JAKARTA, Fraksigerindra.id — Wakil Ketua Komisi III DPR RI Habiburokhman menegaskan, dalam Undang-Undang Informasi dan Transaksi Elektronik (UU ITE) tidak akan ada lagi ‘pasal karet’ yang digunakan untuk menjerat kelompok atau golongan yang berbeda pendapat dengan penguasa. Menurutnya setelah direvisi, UU ITE yang mengatur tentang informasi yang menimbulkan kebencian dijelaskan secara jelas dan spesifik.

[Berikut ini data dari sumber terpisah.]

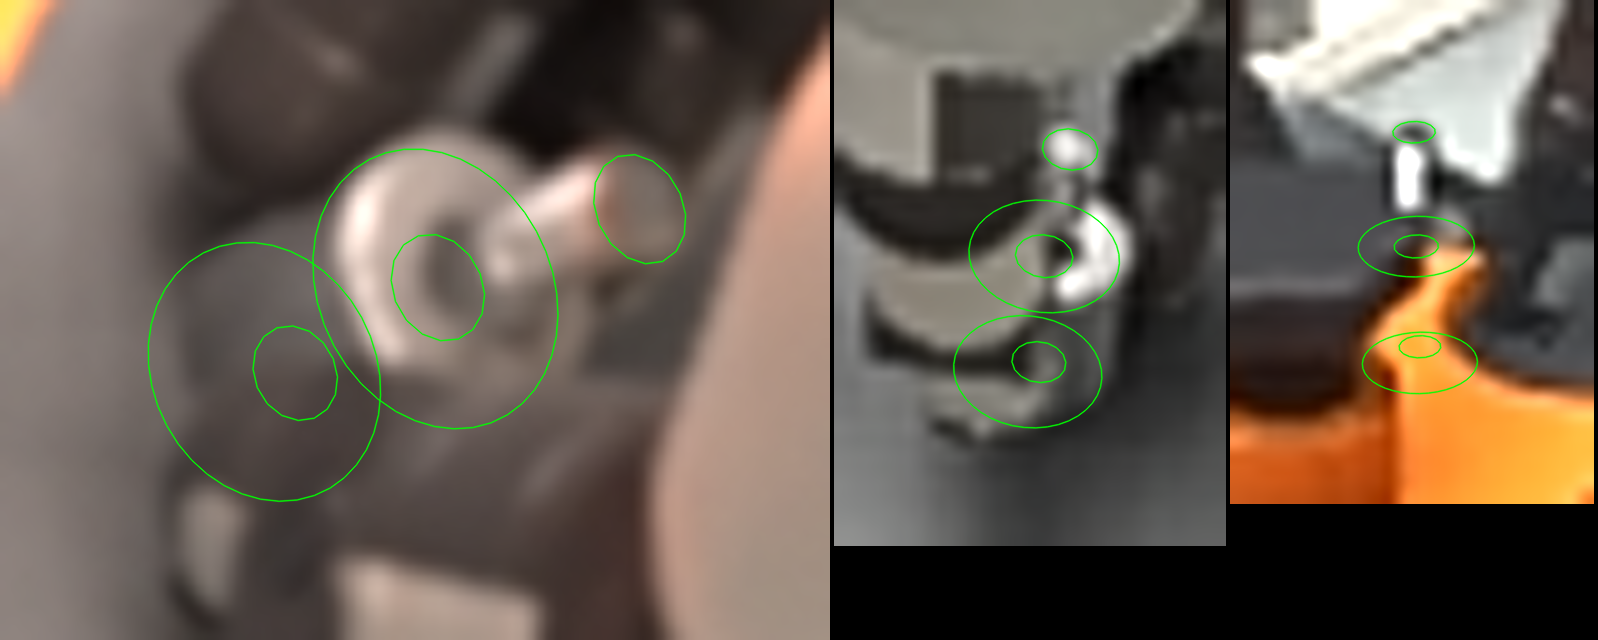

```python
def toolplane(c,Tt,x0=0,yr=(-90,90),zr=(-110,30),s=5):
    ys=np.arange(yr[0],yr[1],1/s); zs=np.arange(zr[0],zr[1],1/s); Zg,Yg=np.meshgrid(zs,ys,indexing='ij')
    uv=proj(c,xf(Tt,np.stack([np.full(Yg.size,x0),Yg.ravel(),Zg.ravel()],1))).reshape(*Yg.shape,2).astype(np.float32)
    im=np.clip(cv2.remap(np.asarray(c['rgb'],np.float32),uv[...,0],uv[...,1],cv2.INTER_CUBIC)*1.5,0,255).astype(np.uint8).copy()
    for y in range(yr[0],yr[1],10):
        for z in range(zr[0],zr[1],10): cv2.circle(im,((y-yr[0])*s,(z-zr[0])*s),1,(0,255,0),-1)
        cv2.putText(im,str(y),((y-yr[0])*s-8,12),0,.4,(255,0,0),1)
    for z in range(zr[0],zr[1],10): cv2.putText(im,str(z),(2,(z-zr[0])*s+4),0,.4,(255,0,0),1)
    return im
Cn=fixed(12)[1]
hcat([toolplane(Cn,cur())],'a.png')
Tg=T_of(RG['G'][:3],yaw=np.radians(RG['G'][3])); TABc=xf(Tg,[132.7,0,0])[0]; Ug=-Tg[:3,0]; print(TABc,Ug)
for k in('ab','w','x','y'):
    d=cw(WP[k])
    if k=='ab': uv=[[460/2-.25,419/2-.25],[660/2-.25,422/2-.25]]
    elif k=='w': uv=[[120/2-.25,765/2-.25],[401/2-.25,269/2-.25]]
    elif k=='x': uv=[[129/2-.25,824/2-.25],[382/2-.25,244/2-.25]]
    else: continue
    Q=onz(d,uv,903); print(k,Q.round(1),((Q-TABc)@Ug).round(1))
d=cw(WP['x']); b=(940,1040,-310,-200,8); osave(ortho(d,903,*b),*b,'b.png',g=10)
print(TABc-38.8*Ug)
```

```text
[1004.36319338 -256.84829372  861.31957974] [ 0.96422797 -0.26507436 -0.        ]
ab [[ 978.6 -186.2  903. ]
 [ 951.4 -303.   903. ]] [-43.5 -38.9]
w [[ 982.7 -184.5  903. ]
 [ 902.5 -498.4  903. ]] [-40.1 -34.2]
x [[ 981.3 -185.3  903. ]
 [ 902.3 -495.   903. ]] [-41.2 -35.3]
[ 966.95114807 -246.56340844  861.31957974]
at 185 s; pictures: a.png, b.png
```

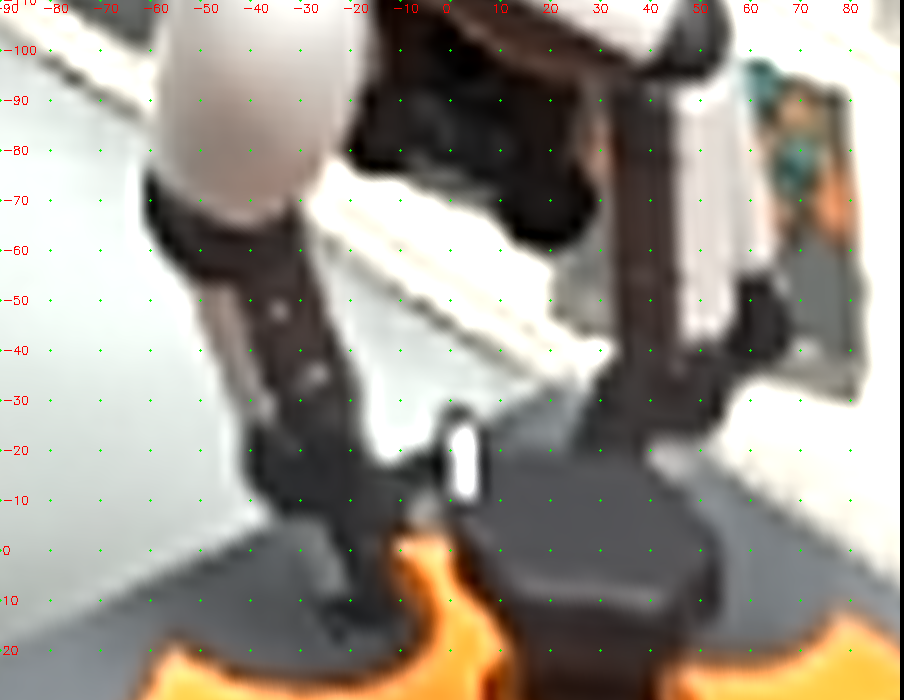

“Ada aturan yang lebih spesifik dan jelas, sehingga tidak ada lagi ketentuan karet dalam pasal tersebut, jadi ukurannya jelas. Sehingga pasal ini semoga tidak lagi bisa digunakan untuk menjerat orang yang berbeda pendapat dengan penguasa,” jelas Habib, Selasa (12/12/2023).

Pernyataan tersebut dia ungkapkan saat acara Diskusi Forum Legislasi dengan tema ‘Revisi UU ITE Disahkan, Upaya Perkuat Sistem Keamanan Transaksi Elektronik’ Acara ini terselenggara atas kerjasama Biro Pemberitaan Parlemen dengan Koordinatoriat Wartawan Parlemen.

Politisi Fraksi Partai Gerindra ini menjelaskan, bahwa UU ITE yang telah disahkan DPR RI bersama dengan Pemerintah merupakan wujud kehadiran negara melindungi warganya dalam transaksi elektronik. “Negara bisa hadir lebih cepat membantu masyarakat yang menjadi korban tindak pidana transaksi elektronik,” ungkap Habib.

Dia menjabarkan, sebelumnya banyak regulasi yang mempersulit penindakan tersebut. Habib pun berharap agar pemerintah bisa merespon cepat untuk membuat aturan turunannya, berupa Peraturan Pemerintah (PP). “Saya pikir ke depan kita tinggal menunggu peraturan pemerintahnya diterbitkan, agar apa yang diatur di dalam undang-undang ini bisa dieksekusi,” harapnya.

Habib memperinci, ada dua pasal yang tidak terkait langsung dengan transaksi elektronik, di antaranya soal pencemaran nama baik dalam Pasal 27, dan penyampaian informasi yang menimbulkan kebencian berbasiskan suku, agama, ras, etnis, dan sebagainya. “Itu dua revisi yang menurut kami sangat positif,” ujar Habib.

Dia mengungkapkan, Pasal 27 sudah dua kali direvisi pada 2016, hukuman di atas lima tahun menjadi empat tahun, bahkan sekarang menjadi dua tahun. “Jadi orang yang dibidik dengan pasal ini tidak bisa dikenakan penahanan sebelum vonis. Yang kedua Pasal 28, suku, agama, ras, dan antar golongan diperbaiki. Golongannya dibuat lebih spesifik dan jelas,” jelas Habib.